Paul spots the gem of the walk along the trail a little further on, on the south face of the hillside. This is the first time he has taken his eyes off the map and looked around him to see the place as a being and not a habitat conservation planning exercise. And he is excited. "Look!" He points down to the deep brown soil, at the startling green at his feet. The golf-ball-sized little rosette of succulent leaves is lime-green and bright against the ground and looks as if it just landed from the golf course on a long drive; I almost wait for it to bounce, stop moving, before I try to look at it closely.
It is a live-forever, a plant with several species that are native to California and South Africa. Some that are endemic and endangered are known to be in this area of San Diego. As we stop and look around, we see more of them on the hillside near us, in between and among the holly-leaf cherry, the ceanothus, the laurel sumac that are the big shade brush of this little forest. They form a small bright constellation of dudleya, the only one we will see on this walk, for it is getting dark and the clouds have returned threateningly, and the wind has gusted a few times; it is going to rain soon. Ter is not sure of the species, and it is too early for any of the spikes of the flowers to appear, so we do not know if this is one of the endangered species, or a landscaped South African escapee, or a hybrid; therefore we cannot stop the tractors of the Department of Water and Sewers with this little plant alone.
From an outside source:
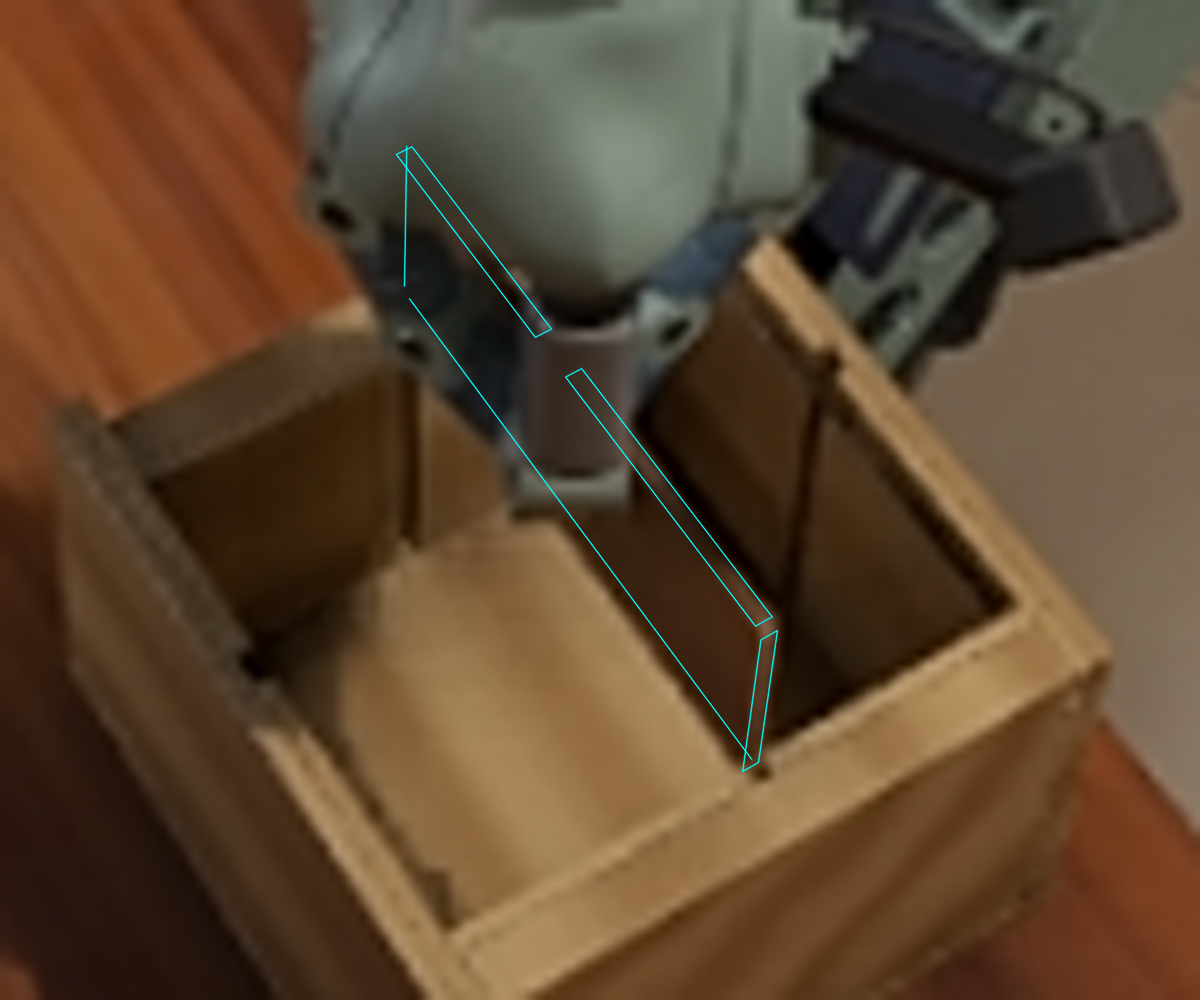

Paul doesn't seem to think that one sighting of a rare succulent will keep the City Fathers from their important sewerage work, Ter is only mildly baffled by her inability to nail down the exact taxonomy, and I have not been caught at anything. We are all, however, gazing with delight at the little green wonder at our feet, and the rain is starting to spatter our faces, the wind is chilling our cheeks. We are together in this, the world, with no other reason for being here than the succulent leaves turning towards the dying sun, with no purpose but growth and death, with no beauty other than the wonder of our being here, now. And I am happy to be here looking at a little rosette of jade with my friends, with muddy boots and stained pants, and I don't know what I'm really doing down here. I'm busted.
Jim is a native San Diegan and volunteer for the San Diego Sierra Club.
Do you care about San Diego's urban canyons? Be a part of a new city-wide network of volunteers working to protect our canyons from encroachment: the Canyons Coalition. Faced with more and more growth pressures, our urban canyons need a continuing base of support. To participate call Liz Freirich at (619) 299-1741.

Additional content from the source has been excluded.